Andrew McHugh, medical practice director for the Horsefair Surgery in Banbury and a CCG board member, was among Oxfordshire practice managers who went to the PCT asking for a better system than the commercial solution they had been using.

He says: “Both packages use the SUS dataset but we told the PCT we wanted something that was much more intuitive and SUS+ has grown organically from within the health economy.”

McHugh says what he likes about SUS+ is its flexibility. It can show what is happening in a variety of ways, such as by outpatient referrals, in-patient episodes, age, treatments, outcomes and so on.

As a result, it can help with decision making under the quality, innovation, productivity and prevention agenda. “SUS+ is going to give us really useful information on how we meet the needs of our patients within the restricted financial situation we will have to operate in.”

McHugh says the CCG also now hopes to use SUS+ to change patient pathways in the county by asking practices to review their emergency acute admissions for ambulatory care and see where they could have been avoided.

He added: “My personal view is of a future when clinical commissioning is informed by IT. We need to make sure that the efficiencies that are being made in some practices are not being offset by some practices becoming outliers in other areas.”

Like Fenton, he also emphasises the important of the local approach and the granularity that adds to business intelligence information.

He adds: “For example many people think Oxfordshire is uniformly wealthy but in Banbury, where we work, two wards are in the lowest quintile of deprivation for the whole country.
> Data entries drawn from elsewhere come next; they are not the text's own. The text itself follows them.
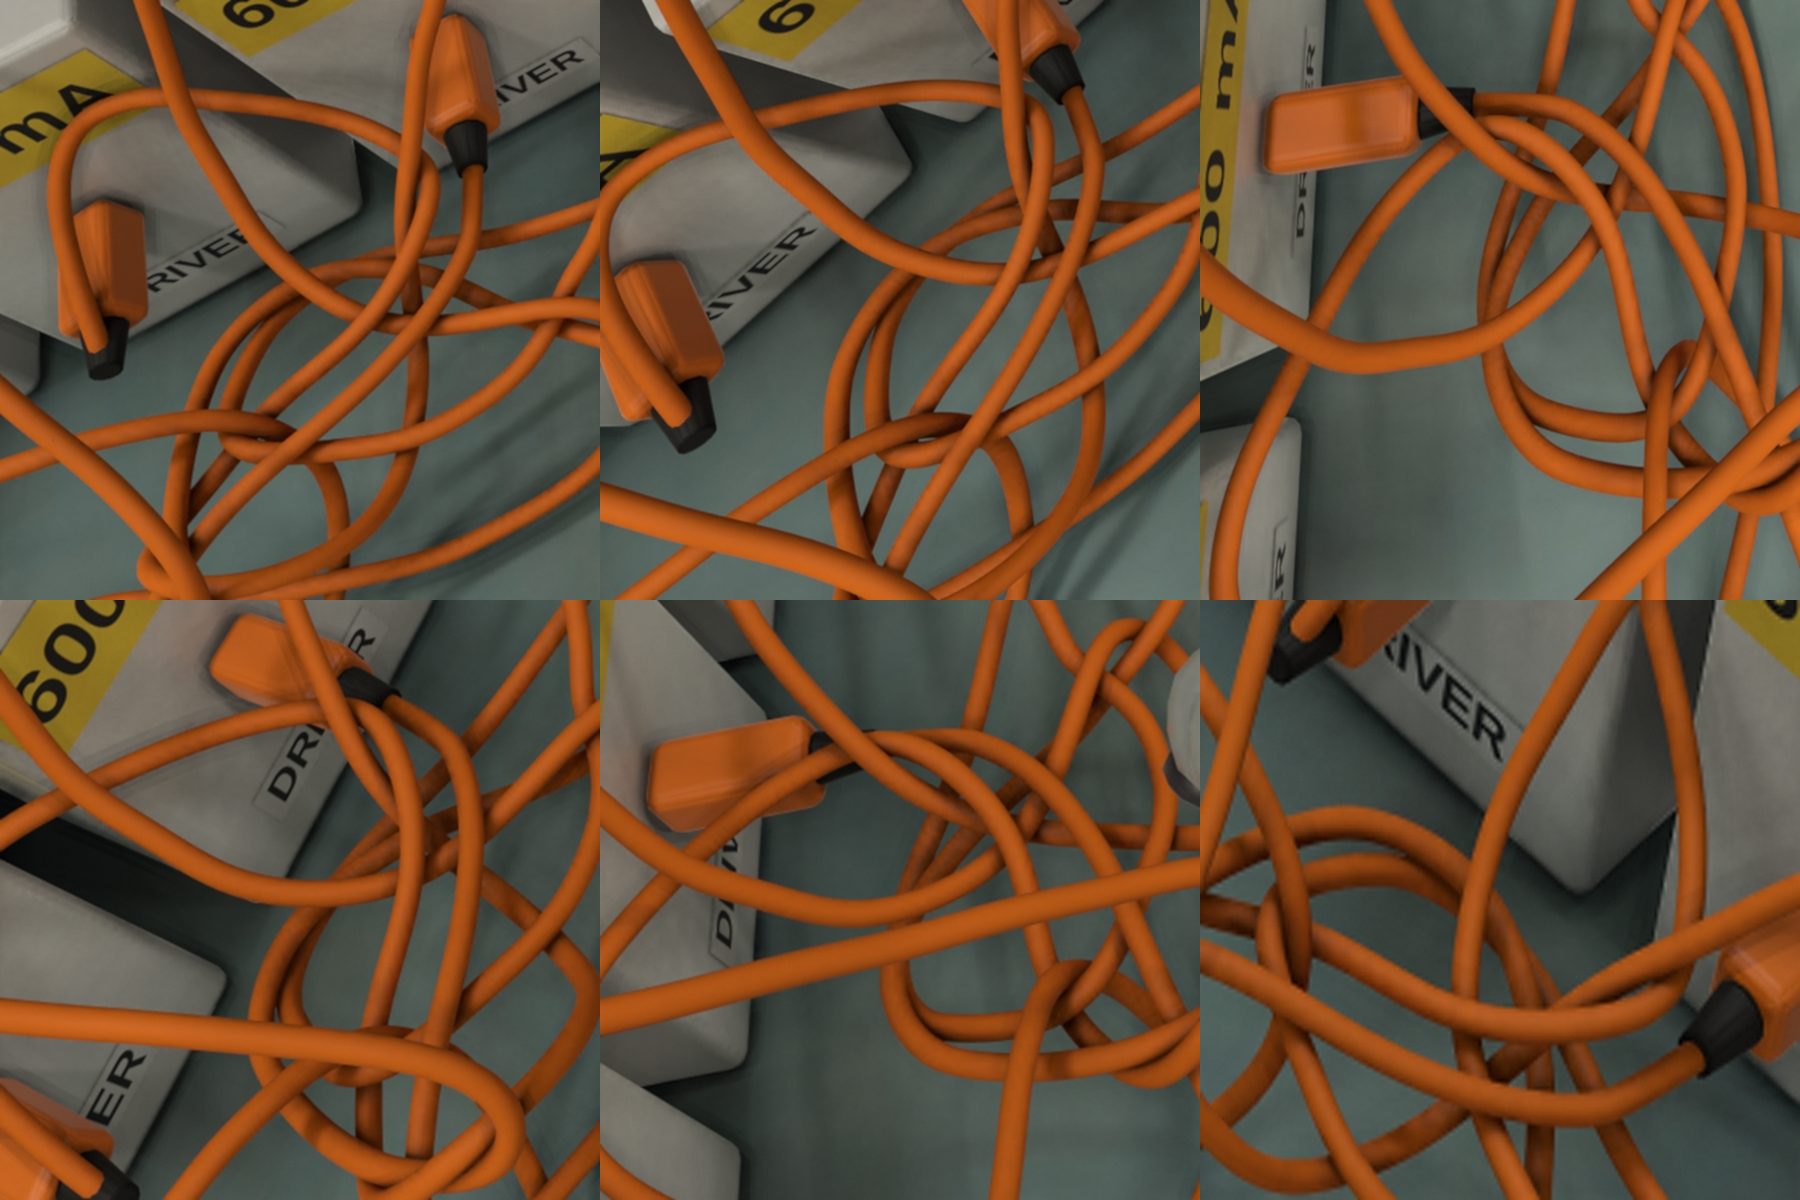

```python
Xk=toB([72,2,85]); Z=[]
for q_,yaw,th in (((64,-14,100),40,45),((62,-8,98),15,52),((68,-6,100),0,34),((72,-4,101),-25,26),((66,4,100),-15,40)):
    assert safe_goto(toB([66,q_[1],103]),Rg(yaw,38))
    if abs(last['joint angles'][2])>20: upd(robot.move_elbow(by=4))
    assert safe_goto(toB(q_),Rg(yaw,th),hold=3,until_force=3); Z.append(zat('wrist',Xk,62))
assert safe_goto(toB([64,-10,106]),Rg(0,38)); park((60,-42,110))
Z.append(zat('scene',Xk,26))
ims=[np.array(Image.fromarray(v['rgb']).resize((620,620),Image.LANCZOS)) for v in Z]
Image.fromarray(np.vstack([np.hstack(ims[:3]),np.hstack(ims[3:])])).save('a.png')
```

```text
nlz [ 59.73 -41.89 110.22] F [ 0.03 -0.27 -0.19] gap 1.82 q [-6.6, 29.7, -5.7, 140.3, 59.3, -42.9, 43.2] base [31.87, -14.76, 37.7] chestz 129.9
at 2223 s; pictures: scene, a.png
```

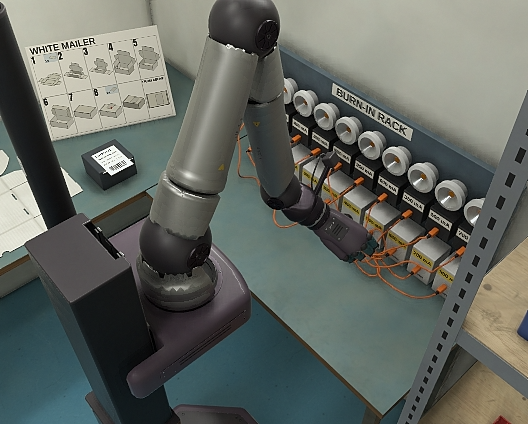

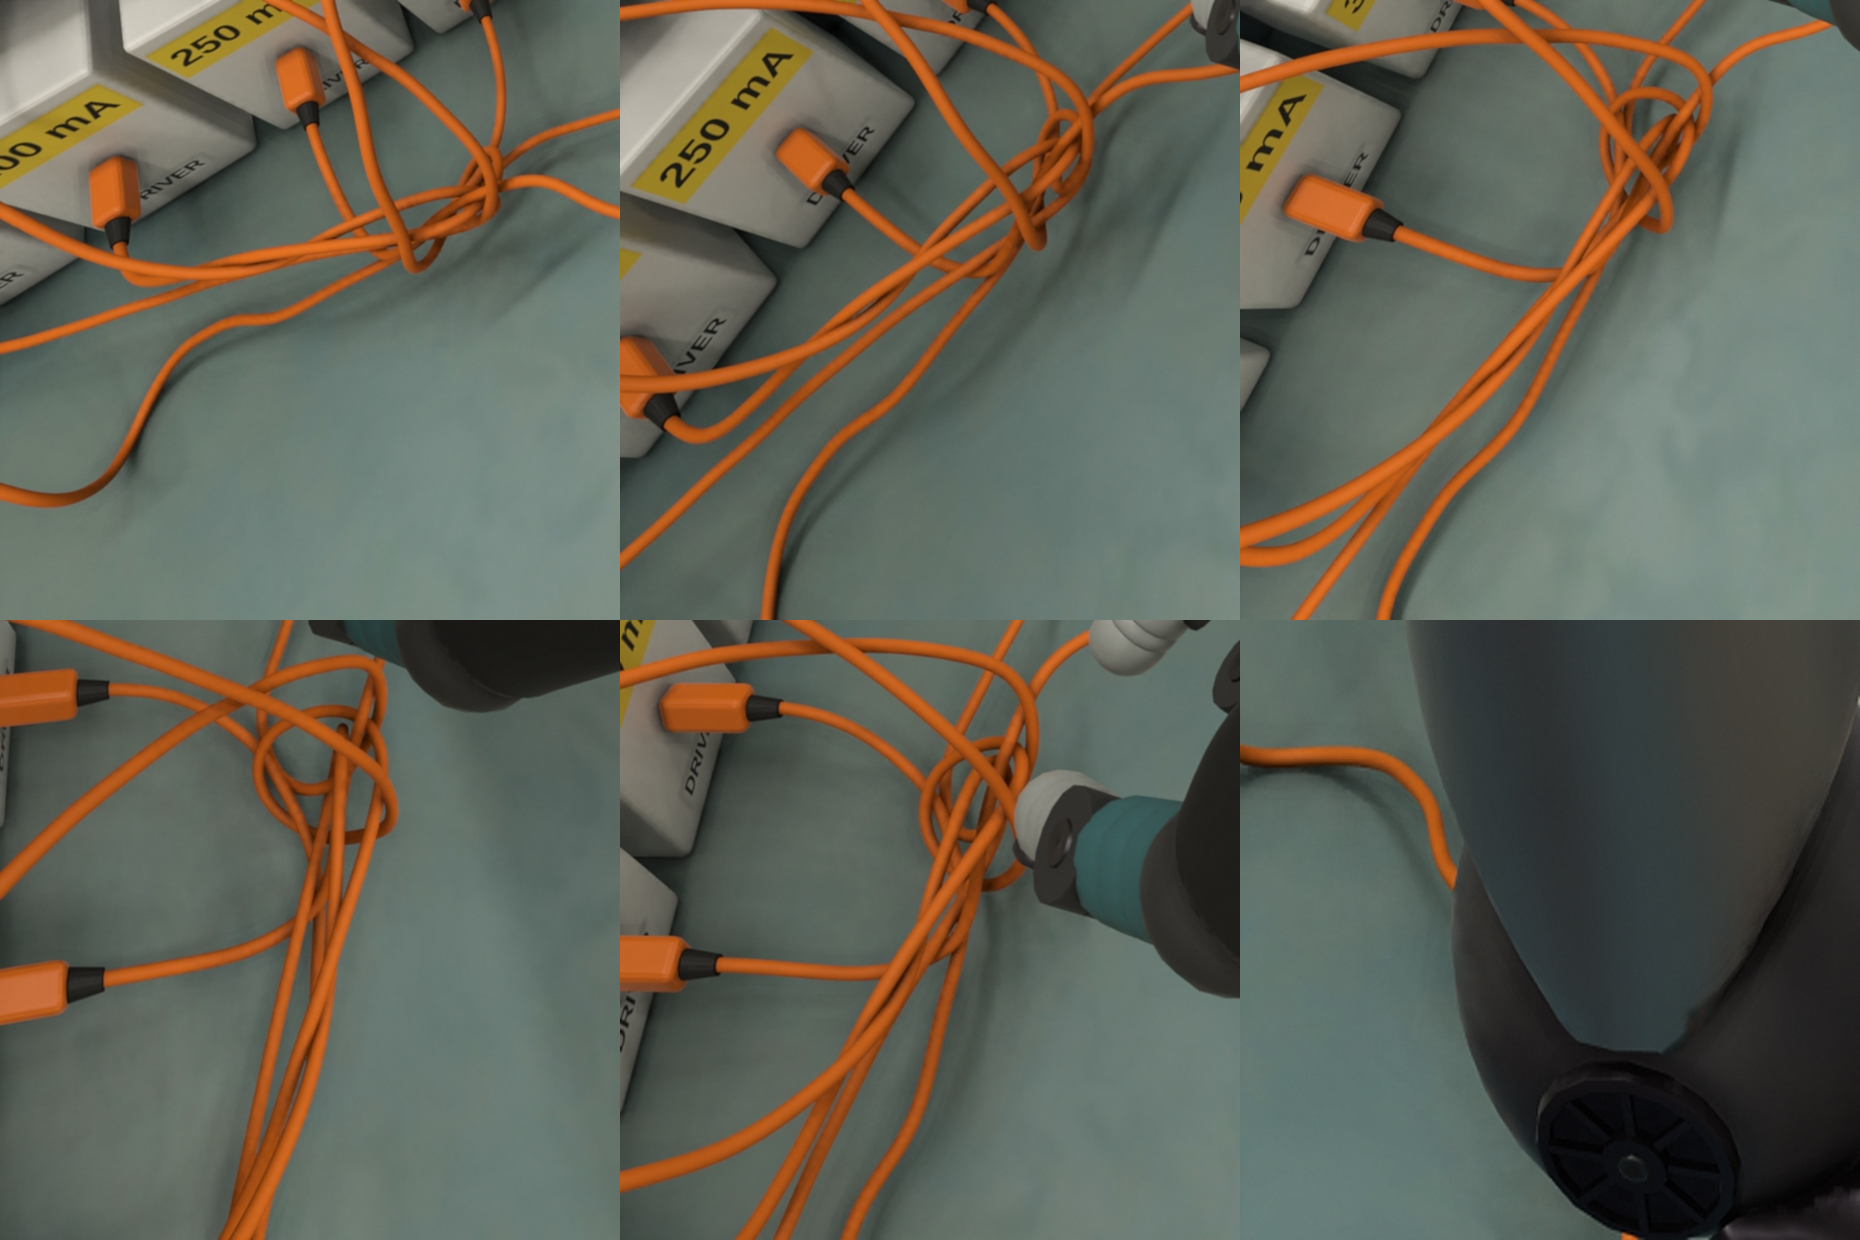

You need business intelligence with sufficient granularity to show that.”

Doing an NPfIT on BI

The most recent development for SUS+ is the addition of the GP urgent care dashboard, first piloted in Bolton and now being rolled out to 12 other areas across England.

In Oxfordshire, the dashboard is being used by five practices in the south west of the county, but over the next month to six weeks it start being used by all Oxfordshire practices plus A&E teams, out-of-hours clinicians and community and acute teams.

Fenton says SUS+ has a flexible development roadmap that means it can be scaled sideways - by adding more data sets - or upwards - by presenting additional KPIs and management dashboards custom built for commissioners at the practice, the CCG or the commissioning support organisation-level.

Neighbouring Buckinghamshire, of which Fenton is also CIO, has also been very positive about the system and is looking to make use of it. Fenton argues that such an incremental approach makes much better sense than the large scale model currently under consideration at the DH.

“In time, commissioning support organisations may well cover a bigger area - and one would expect greater consolidation of technologies, with scaling-up of systems that are strong in the market or in-house NHS systems.

“However, it makes more sense to use an existing service where it is available than to procure a new one. Large scale data systems a new for reasons that are not dissimilar to the [National Programme for IT in the NHS] experience.”